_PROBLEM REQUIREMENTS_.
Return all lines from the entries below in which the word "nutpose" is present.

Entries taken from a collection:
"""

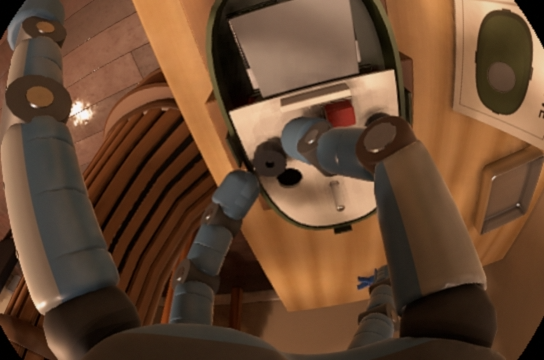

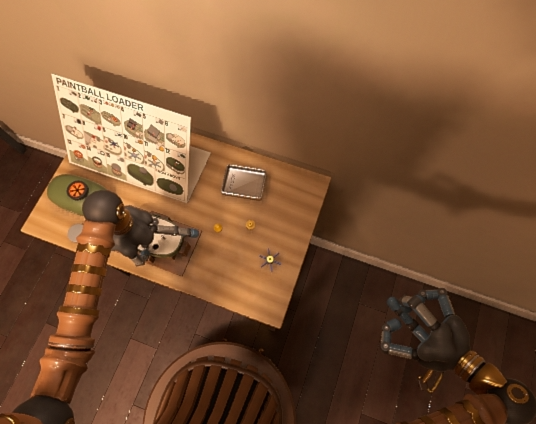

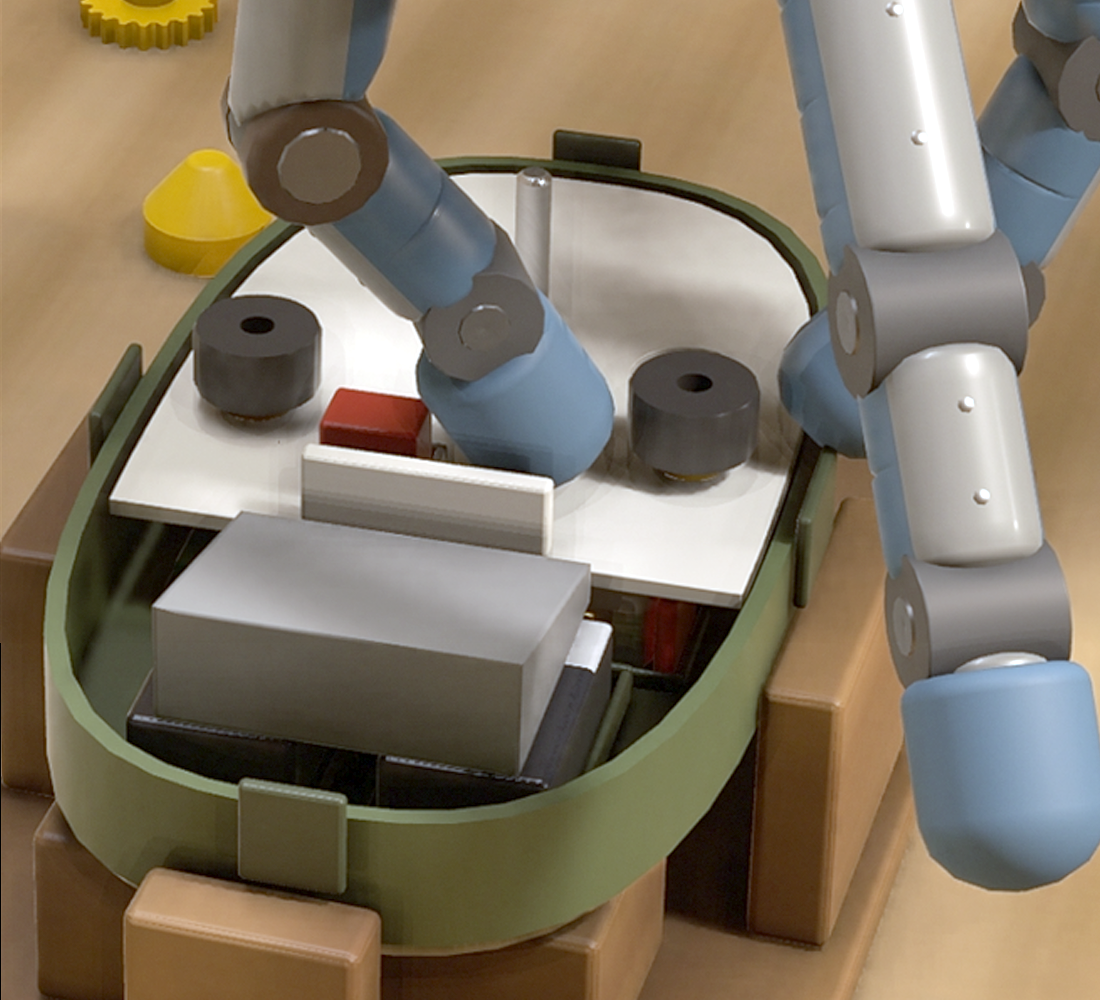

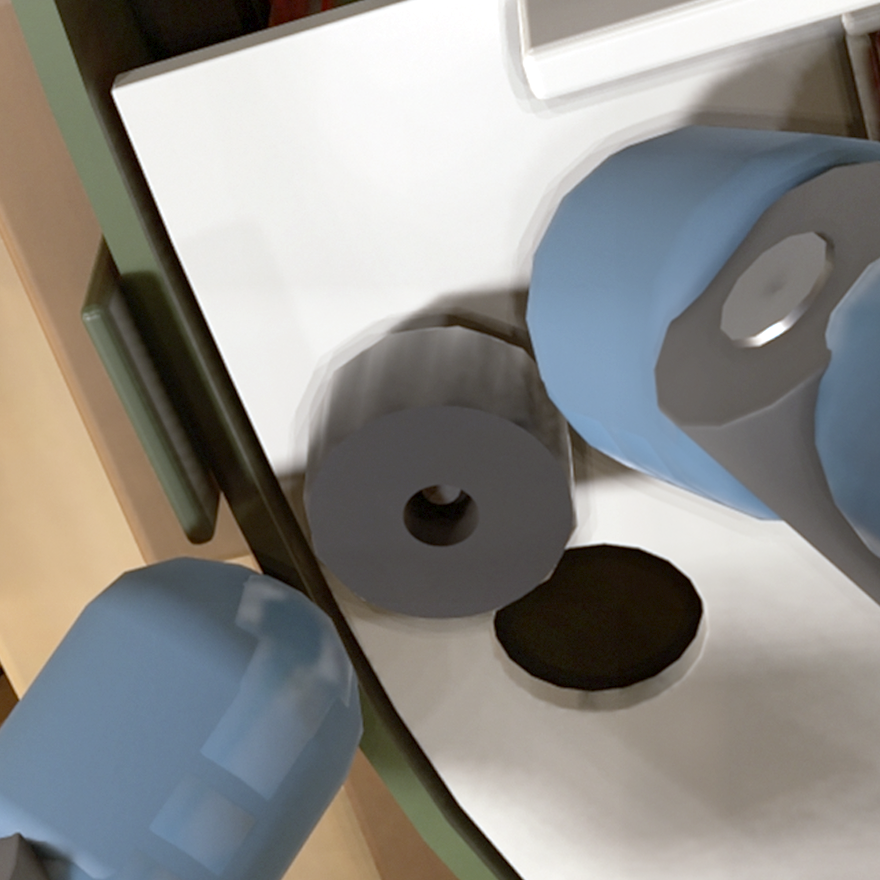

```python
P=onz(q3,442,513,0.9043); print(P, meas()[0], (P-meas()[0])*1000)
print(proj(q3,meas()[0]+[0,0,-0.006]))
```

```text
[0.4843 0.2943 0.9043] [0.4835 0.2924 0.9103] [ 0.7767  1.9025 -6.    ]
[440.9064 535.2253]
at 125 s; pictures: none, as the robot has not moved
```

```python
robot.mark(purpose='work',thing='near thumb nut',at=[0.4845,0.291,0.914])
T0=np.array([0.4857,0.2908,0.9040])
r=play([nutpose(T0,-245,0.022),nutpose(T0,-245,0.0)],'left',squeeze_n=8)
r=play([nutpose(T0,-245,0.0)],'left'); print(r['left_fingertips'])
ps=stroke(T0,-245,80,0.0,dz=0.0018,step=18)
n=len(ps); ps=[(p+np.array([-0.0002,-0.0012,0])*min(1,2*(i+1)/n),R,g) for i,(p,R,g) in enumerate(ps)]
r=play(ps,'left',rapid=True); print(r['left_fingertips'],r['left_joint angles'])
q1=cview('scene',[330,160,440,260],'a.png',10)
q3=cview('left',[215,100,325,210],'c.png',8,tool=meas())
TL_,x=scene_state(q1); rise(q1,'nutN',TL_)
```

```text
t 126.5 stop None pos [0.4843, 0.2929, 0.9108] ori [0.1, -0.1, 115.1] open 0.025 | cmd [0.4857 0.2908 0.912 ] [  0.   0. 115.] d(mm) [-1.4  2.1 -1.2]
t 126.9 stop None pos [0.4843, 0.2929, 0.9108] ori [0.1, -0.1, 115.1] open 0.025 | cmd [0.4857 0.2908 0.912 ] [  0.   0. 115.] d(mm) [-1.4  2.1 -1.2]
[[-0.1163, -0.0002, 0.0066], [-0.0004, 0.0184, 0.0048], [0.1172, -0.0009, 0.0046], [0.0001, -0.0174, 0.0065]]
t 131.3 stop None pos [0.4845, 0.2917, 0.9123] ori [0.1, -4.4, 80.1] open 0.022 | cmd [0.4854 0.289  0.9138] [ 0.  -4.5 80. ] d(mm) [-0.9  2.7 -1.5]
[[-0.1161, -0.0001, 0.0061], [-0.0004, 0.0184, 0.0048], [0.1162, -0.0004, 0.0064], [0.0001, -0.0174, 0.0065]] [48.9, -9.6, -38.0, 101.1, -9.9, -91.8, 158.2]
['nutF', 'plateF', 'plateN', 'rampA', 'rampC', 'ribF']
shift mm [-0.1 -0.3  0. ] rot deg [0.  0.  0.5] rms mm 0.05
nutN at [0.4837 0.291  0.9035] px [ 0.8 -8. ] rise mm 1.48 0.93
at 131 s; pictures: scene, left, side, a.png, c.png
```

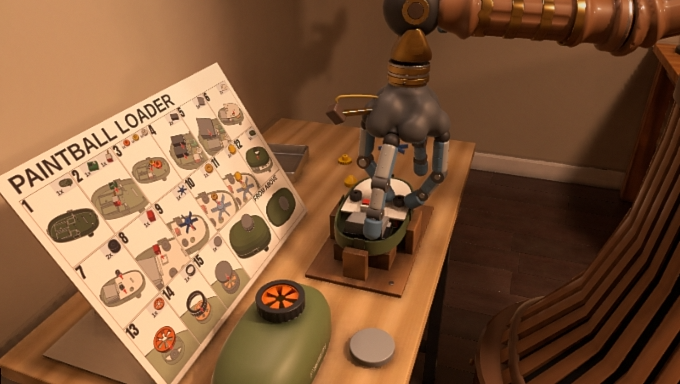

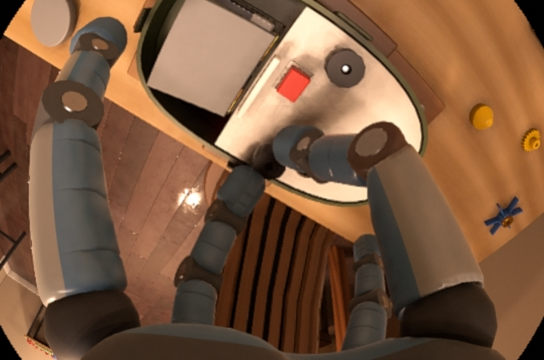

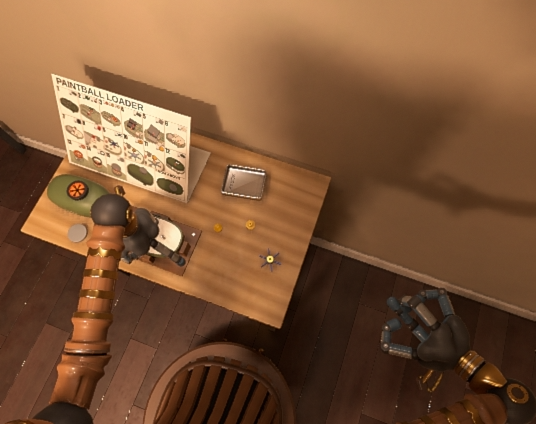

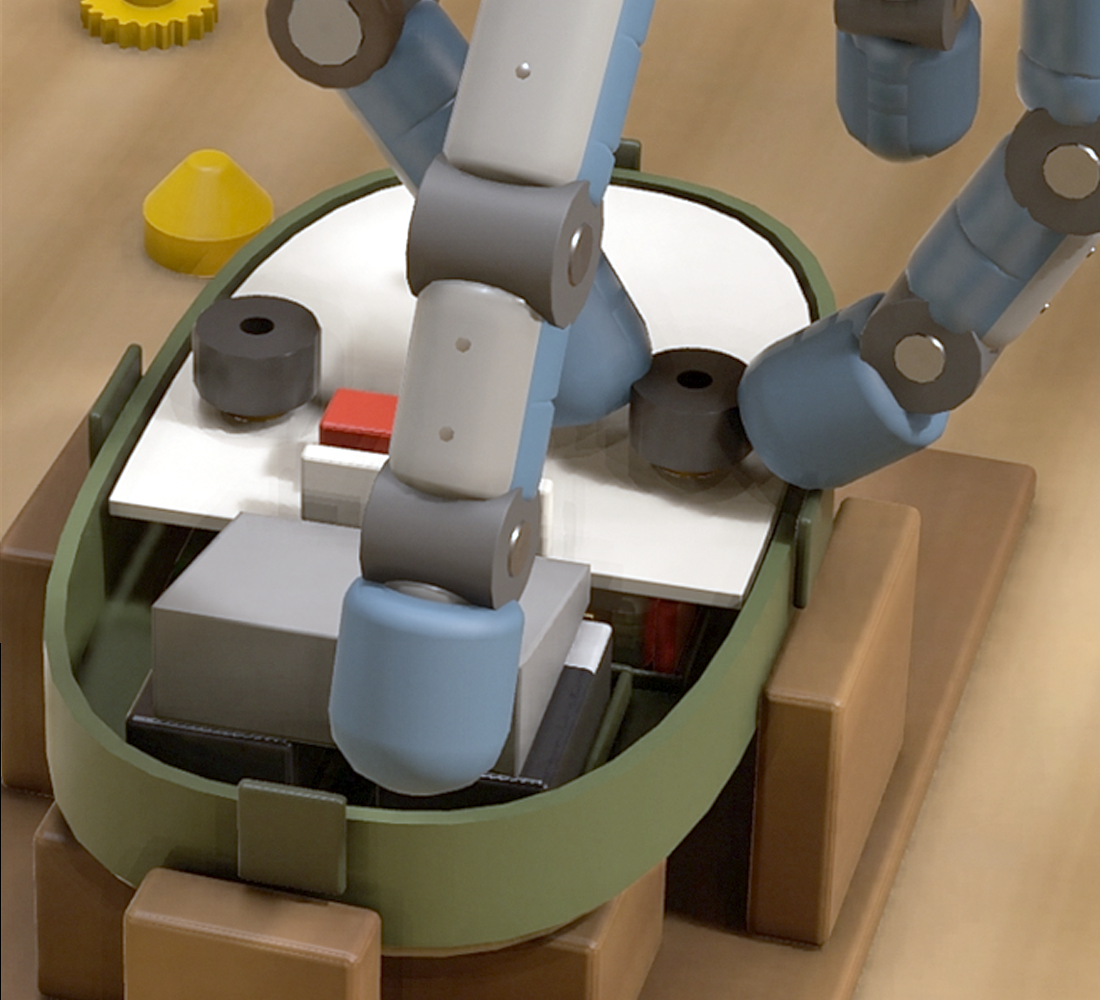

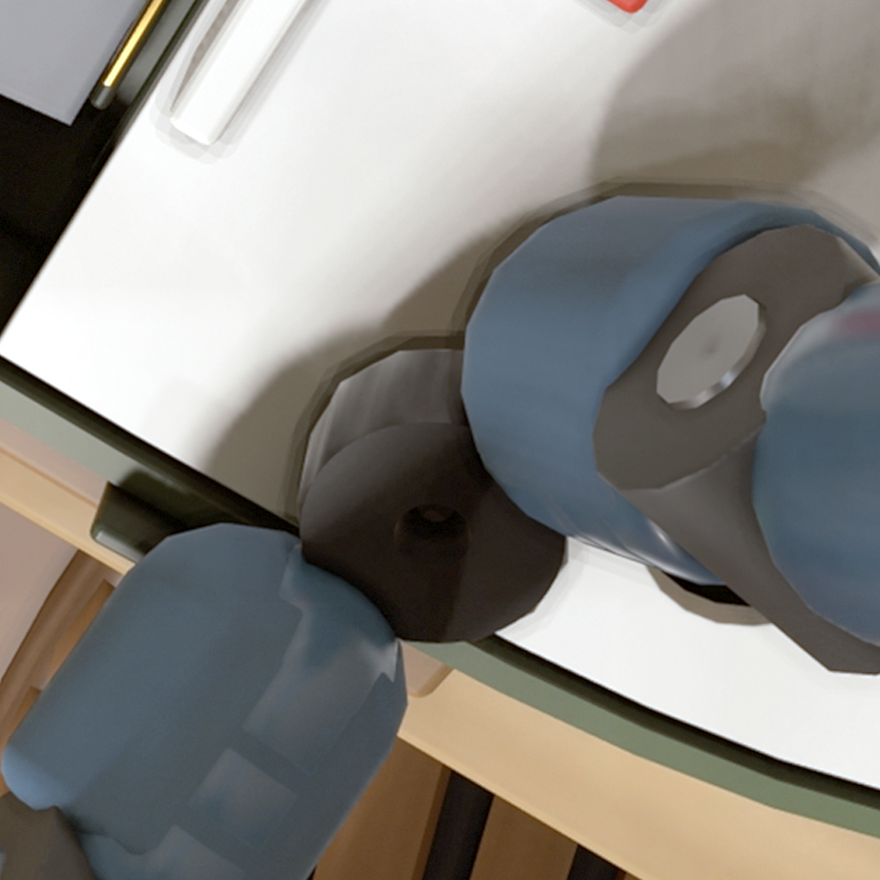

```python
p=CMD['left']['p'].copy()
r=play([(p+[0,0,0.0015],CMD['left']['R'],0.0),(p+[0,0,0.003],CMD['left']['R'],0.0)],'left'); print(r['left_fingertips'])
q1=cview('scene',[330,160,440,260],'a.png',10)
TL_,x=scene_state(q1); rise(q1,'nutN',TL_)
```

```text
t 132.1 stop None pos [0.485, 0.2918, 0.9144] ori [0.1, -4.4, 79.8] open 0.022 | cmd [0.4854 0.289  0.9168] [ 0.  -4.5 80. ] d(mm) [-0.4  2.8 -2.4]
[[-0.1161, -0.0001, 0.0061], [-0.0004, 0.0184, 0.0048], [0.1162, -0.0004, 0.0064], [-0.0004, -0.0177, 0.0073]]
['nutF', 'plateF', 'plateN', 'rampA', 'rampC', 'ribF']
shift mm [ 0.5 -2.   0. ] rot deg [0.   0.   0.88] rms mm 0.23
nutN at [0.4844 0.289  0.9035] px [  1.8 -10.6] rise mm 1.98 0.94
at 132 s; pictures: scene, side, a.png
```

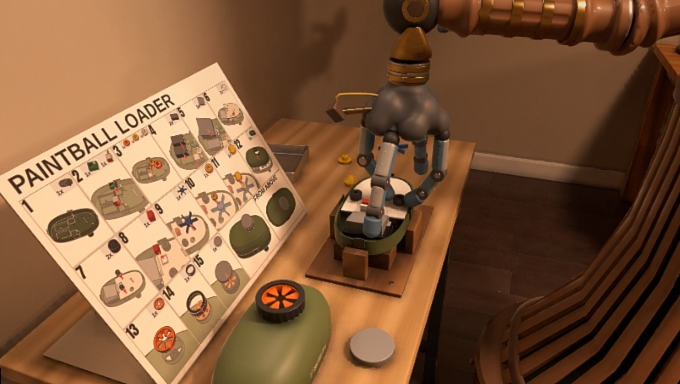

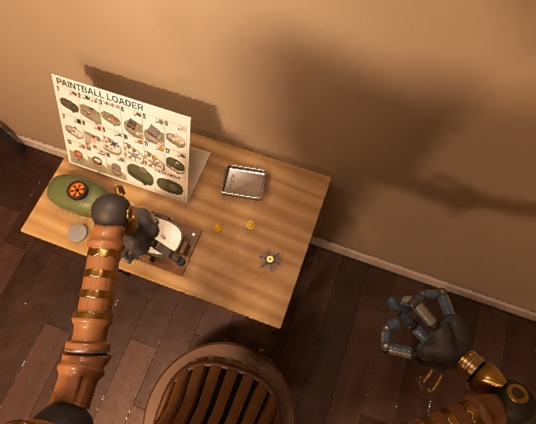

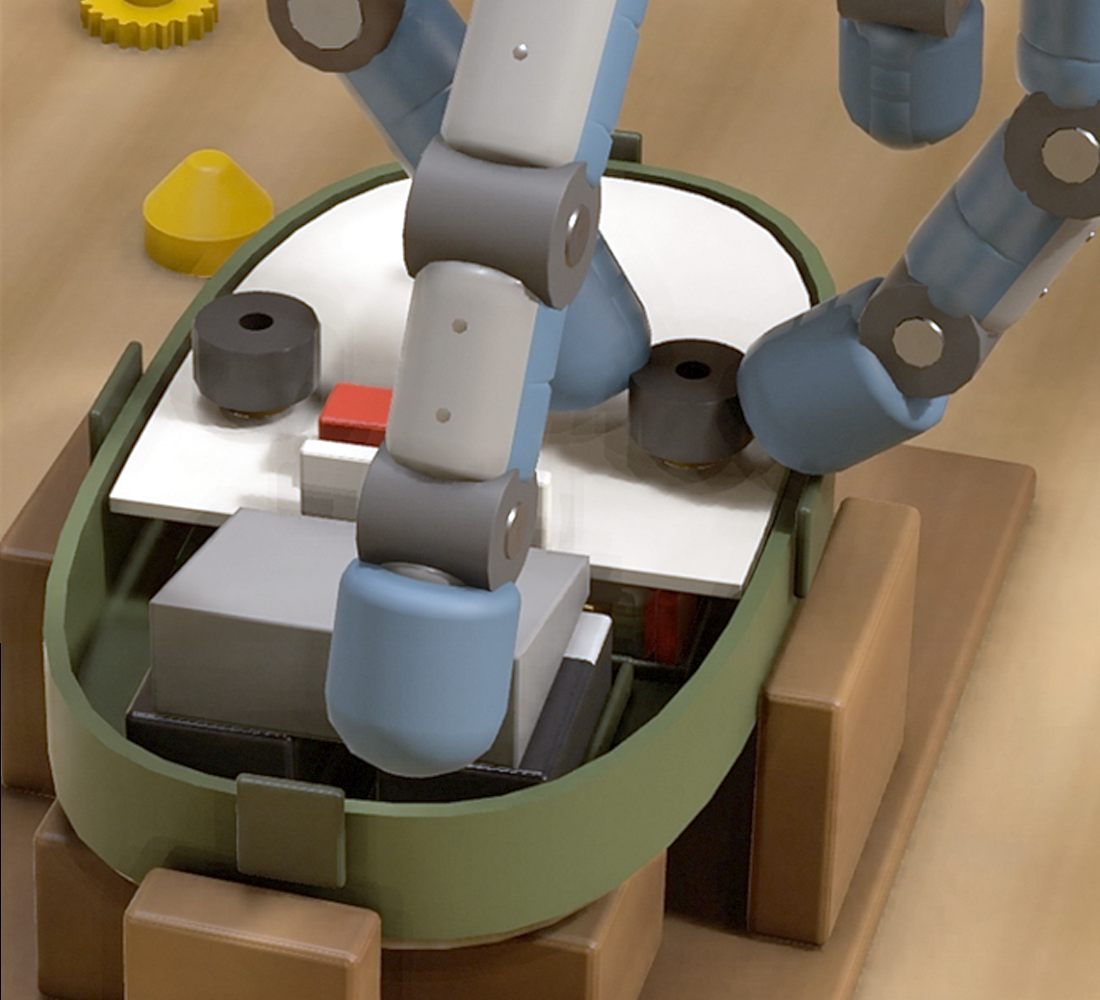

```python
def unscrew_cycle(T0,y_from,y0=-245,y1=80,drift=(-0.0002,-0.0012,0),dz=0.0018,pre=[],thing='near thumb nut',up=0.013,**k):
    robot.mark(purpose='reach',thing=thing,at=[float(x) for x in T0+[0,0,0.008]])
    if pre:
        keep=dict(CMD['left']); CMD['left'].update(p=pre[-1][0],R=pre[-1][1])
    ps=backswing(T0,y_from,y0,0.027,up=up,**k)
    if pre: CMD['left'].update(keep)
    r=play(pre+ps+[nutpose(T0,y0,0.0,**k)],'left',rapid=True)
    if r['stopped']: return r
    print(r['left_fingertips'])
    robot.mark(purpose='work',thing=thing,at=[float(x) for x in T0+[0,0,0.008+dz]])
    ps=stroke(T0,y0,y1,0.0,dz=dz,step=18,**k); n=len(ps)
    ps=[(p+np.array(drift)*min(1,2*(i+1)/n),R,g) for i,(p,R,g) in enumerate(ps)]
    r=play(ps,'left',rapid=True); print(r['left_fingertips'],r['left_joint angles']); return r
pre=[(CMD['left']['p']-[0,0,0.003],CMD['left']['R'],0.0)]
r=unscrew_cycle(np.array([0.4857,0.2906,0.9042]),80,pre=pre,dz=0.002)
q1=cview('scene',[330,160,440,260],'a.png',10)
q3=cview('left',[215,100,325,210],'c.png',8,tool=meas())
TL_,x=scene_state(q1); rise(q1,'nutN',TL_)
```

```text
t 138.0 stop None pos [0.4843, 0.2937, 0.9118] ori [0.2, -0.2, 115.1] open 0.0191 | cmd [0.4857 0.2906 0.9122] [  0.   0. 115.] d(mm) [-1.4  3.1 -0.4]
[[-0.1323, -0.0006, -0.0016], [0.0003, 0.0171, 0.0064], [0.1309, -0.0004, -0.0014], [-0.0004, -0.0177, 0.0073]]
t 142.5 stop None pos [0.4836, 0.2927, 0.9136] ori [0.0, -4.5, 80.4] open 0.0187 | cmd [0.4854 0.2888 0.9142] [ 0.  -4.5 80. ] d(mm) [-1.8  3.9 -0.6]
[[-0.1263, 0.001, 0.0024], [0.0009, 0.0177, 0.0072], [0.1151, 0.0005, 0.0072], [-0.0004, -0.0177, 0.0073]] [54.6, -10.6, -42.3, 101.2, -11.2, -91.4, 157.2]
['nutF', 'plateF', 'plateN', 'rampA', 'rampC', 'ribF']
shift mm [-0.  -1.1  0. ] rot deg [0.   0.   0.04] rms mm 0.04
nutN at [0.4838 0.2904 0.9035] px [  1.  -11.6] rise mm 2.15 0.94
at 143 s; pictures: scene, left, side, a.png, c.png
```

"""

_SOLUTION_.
r=play([nutpose(T0,-245,0.022),nutpose(T0,-245,0.0)],'left',squeeze_n=8)
r=play([nutpose(T0,-245,0.0)],'left'); print(r['left_fingertips'])
    r=play(pre+ps+[nutpose(T0,y0,0.0,**k)],'left',rapid=True)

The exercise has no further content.